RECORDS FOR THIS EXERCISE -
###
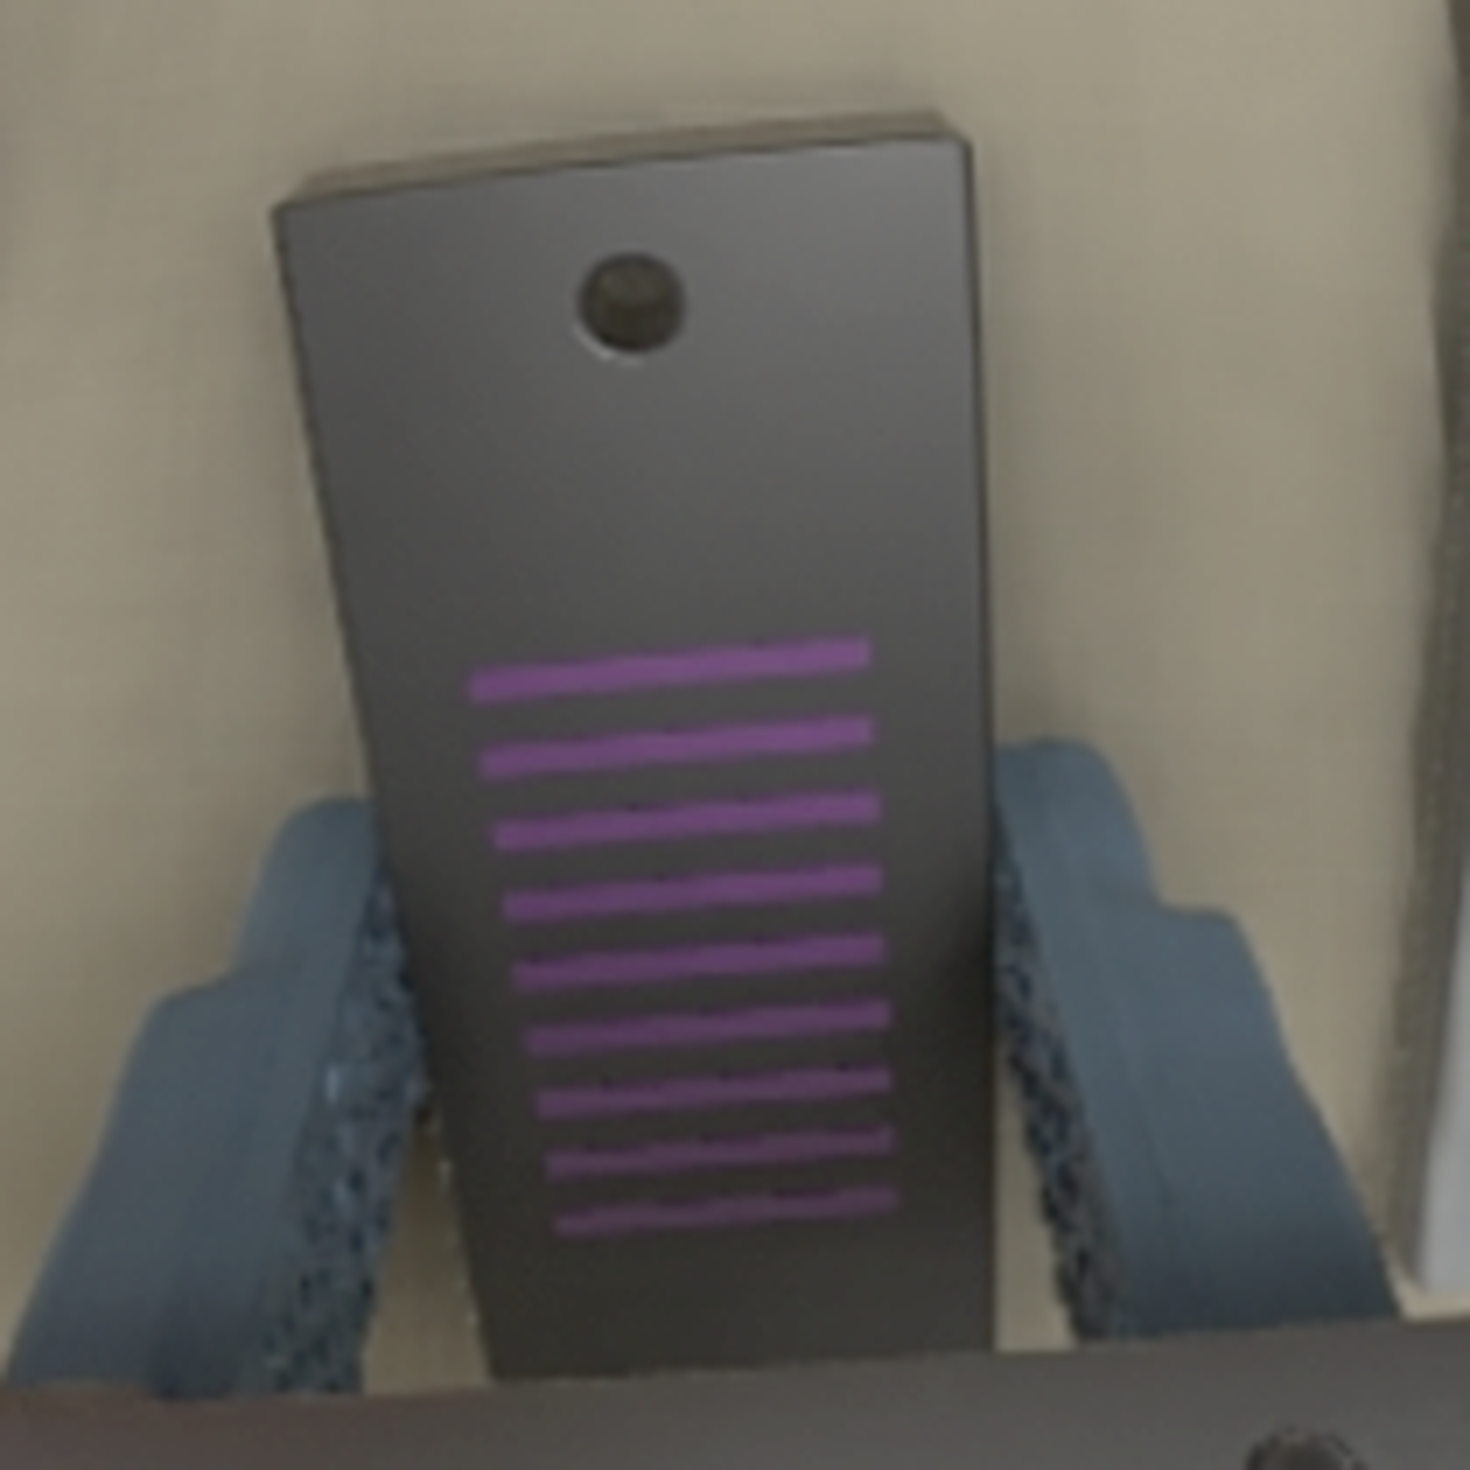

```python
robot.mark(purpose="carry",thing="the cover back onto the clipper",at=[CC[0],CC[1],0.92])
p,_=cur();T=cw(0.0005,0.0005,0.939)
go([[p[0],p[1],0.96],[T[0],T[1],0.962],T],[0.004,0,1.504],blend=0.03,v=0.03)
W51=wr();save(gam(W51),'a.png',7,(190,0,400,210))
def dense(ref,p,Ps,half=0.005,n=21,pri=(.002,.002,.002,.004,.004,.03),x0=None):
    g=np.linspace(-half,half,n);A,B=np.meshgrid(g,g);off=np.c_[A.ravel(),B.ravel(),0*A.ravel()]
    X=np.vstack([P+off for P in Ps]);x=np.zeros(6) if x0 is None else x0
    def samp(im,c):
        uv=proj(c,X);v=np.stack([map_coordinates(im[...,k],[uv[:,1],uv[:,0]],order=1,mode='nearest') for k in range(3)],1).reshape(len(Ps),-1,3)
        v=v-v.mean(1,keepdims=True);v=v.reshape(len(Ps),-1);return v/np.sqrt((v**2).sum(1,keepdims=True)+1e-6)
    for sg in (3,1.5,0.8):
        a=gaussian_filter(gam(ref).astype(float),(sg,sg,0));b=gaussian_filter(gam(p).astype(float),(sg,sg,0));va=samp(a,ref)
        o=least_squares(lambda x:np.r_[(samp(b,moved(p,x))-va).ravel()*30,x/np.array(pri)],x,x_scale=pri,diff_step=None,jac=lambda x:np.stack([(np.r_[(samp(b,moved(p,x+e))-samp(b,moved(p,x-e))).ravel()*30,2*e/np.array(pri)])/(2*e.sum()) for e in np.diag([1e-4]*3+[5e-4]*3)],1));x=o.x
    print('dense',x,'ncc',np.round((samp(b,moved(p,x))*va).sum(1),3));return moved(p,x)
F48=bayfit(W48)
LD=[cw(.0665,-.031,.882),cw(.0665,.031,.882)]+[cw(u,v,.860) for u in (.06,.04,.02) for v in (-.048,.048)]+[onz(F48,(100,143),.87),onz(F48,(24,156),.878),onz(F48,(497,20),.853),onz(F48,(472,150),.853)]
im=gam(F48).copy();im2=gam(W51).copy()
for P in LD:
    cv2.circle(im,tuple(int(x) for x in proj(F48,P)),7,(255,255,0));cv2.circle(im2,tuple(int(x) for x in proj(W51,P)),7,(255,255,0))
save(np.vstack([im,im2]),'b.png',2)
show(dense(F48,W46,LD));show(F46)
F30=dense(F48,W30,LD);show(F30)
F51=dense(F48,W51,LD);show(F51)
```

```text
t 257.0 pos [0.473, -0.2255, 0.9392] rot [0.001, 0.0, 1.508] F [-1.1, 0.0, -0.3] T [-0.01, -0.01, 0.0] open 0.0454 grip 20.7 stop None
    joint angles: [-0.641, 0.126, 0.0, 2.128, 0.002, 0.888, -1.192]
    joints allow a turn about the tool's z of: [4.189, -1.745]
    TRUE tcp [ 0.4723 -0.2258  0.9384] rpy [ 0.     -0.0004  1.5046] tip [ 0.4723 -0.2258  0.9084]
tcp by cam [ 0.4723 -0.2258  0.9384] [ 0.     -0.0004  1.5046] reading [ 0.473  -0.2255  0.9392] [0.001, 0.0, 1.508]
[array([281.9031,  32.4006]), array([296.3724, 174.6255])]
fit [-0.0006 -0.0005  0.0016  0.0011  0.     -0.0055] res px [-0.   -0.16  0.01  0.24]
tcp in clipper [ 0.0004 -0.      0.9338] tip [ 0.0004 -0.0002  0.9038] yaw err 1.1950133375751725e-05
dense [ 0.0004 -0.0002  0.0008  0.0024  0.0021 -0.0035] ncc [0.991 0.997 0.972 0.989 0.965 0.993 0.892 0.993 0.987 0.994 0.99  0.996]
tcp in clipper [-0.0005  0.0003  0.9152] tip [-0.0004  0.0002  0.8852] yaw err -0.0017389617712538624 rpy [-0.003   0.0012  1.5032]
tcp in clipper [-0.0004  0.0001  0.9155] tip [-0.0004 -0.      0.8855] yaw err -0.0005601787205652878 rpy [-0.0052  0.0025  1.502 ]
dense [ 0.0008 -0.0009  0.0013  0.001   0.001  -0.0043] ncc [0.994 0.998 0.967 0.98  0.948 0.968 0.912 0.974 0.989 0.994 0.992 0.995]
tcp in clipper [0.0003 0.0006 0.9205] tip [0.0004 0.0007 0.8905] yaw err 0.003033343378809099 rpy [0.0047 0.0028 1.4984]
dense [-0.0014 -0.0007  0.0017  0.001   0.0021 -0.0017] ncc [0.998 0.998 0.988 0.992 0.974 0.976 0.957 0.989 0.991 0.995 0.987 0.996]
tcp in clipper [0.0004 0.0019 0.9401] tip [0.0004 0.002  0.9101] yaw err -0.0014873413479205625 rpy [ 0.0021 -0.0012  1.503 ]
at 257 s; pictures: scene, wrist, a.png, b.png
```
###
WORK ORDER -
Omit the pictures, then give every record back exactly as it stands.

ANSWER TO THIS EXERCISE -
```python
robot.mark(purpose="carry",thing="the cover back onto the clipper",at=[CC[0],CC[1],0.92])
p,_=cur();T=cw(0.0005,0.0005,0.939)
go([[p[0],p[1],0.96],[T[0],T[1],0.962],T],[0.004,0,1.504],blend=0.03,v=0.03)
W51=wr();save(gam(W51),'a.png',7,(190,0,400,210))
def dense(ref,p,Ps,half=0.005,n=21,pri=(.002,.002,.002,.004,.004,.03),x0=None):
    g=np.linspace(-half,half,n);A,B=np.meshgrid(g,g);off=np.c_[A.ravel(),B.ravel(),0*A.ravel()]
    X=np.vstack([P+off for P in Ps]);x=np.zeros(6) if x0 is None else x0
    def samp(im,c):
        uv=proj(c,X);v=np.stack([map_coordinates(im[...,k],[uv[:,1],uv[:,0]],order=1,mode='nearest') for k in range(3)],1).reshape(len(Ps),-1,3)
        v=v-v.mean(1,keepdims=True);v=v.reshape(len(Ps),-1);return v/np.sqrt((v**2).sum(1,keepdims=True)+1e-6)
    for sg in (3,1.5,0.8):
        a=gaussian_filter(gam(ref).astype(float),(sg,sg,0));b=gaussian_filter(gam(p).astype(float),(sg,sg,0));va=samp(a,ref)
        o=least_squares(lambda x:np.r_[(samp(b,moved(p,x))-va).ravel()*30,x/np.array(pri)],x,x_scale=pri,diff_step=None,jac=lambda x:np.stack([(np.r_[(samp(b,moved(p,x+e))-samp(b,moved(p,x-e))).ravel()*30,2*e/np.array(pri)])/(2*e.sum()) for e in np.diag([1e-4]*3+[5e-4]*3)],1));x=o.x
    print('dense',x,'ncc',np.round((samp(b,moved(p,x))*va).sum(1),3));return moved(p,x)
F48=bayfit(W48)
LD=[cw(.0665,-.031,.882),cw(.0665,.031,.882)]+[cw(u,v,.860) for u in (.06,.04,.02) for v in (-.048,.048)]+[onz(F48,(100,143),.87),onz(F48,(24,156),.878),onz(F48,(497,20),.853),onz(F48,(472,150),.853)]
im=gam(F48).copy();im2=gam(W51).copy()
for P in LD:
    cv2.circle(im,tuple(int(x) for x in proj(F48,P)),7,(255,255,0));cv2.circle(im2,tuple(int(x) for x in proj(W51,P)),7,(255,255,0))
save(np.vstack([im,im2]),'b.png',2)
show(dense(F48,W46,LD));show(F46)
F30=dense(F48,W30,LD);show(F30)
F51=dense(F48,W51,LD);show(F51)
```

```text
t 257.0 pos [0.473, -0.2255, 0.9392] rot [0.001, 0.0, 1.508] F [-1.1, 0.0, -0.3] T [-0.01, -0.01, 0.0] open 0.0454 grip 20.7 stop None
    joint angles: [-0.641, 0.126, 0.0, 2.128, 0.002, 0.888, -1.192]
    joints allow a turn about the tool's z of: [4.189, -1.745]
    TRUE tcp [ 0.4723 -0.2258  0.9384] rpy [ 0.     -0.0004  1.5046] tip [ 0.4723 -0.2258  0.9084]
tcp by cam [ 0.4723 -0.2258  0.9384] [ 0.     -0.0004  1.5046] reading [ 0.473  -0.2255  0.9392] [0.001, 0.0, 1.508]
[array([281.9031,  32.4006]), array([296.3724, 174.6255])]
fit [-0.0006 -0.0005  0.0016  0.0011  0.     -0.0055] res px [-0.   -0.16  0.01  0.24]
tcp in clipper [ 0.0004 -0.      0.9338] tip [ 0.0004 -0.0002  0.9038] yaw err 1.1950133375751725e-05
dense [ 0.0004 -0.0002  0.0008  0.0024  0.0021 -0.0035] ncc [0.991 0.997 0.972 0.989 0.965 0.993 0.892 0.993 0.987 0.994 0.99  0.996]
tcp in clipper [-0.0005  0.0003  0.9152] tip [-0.0004  0.0002  0.8852] yaw err -0.0017389617712538624 rpy [-0.003   0.0012  1.5032]
tcp in clipper [-0.0004  0.0001  0.9155] tip [-0.0004 -0.      0.8855] yaw err -0.0005601787205652878 rpy [-0.0052  0.0025  1.502 ]
dense [ 0.0008 -0.0009  0.0013  0.001   0.001  -0.0043] ncc [0.994 0.998 0.967 0.98  0.948 0.968 0.912 0.974 0.989 0.994 0.992 0.995]
tcp in clipper [0.0003 0.0006 0.9205] tip [0.0004 0.0007 0.8905] yaw err 0.003033343378809099 rpy [0.0047 0.0028 1.4984]
dense [-0.0014 -0.0007  0.0017  0.001   0.0021 -0.0017] ncc [0.998 0.998 0.988 0.992 0.974 0.976 0.957 0.989 0.991 0.995 0.987 0.996]
tcp in clipper [0.0004 0.0019 0.9401] tip [0.0004 0.002  0.9101] yaw err -0.0014873413479205625 rpy [ 0.0021 -0.0012  1.503 ]
at 257 s; pictures: scene, wrist, a.png, b.png
```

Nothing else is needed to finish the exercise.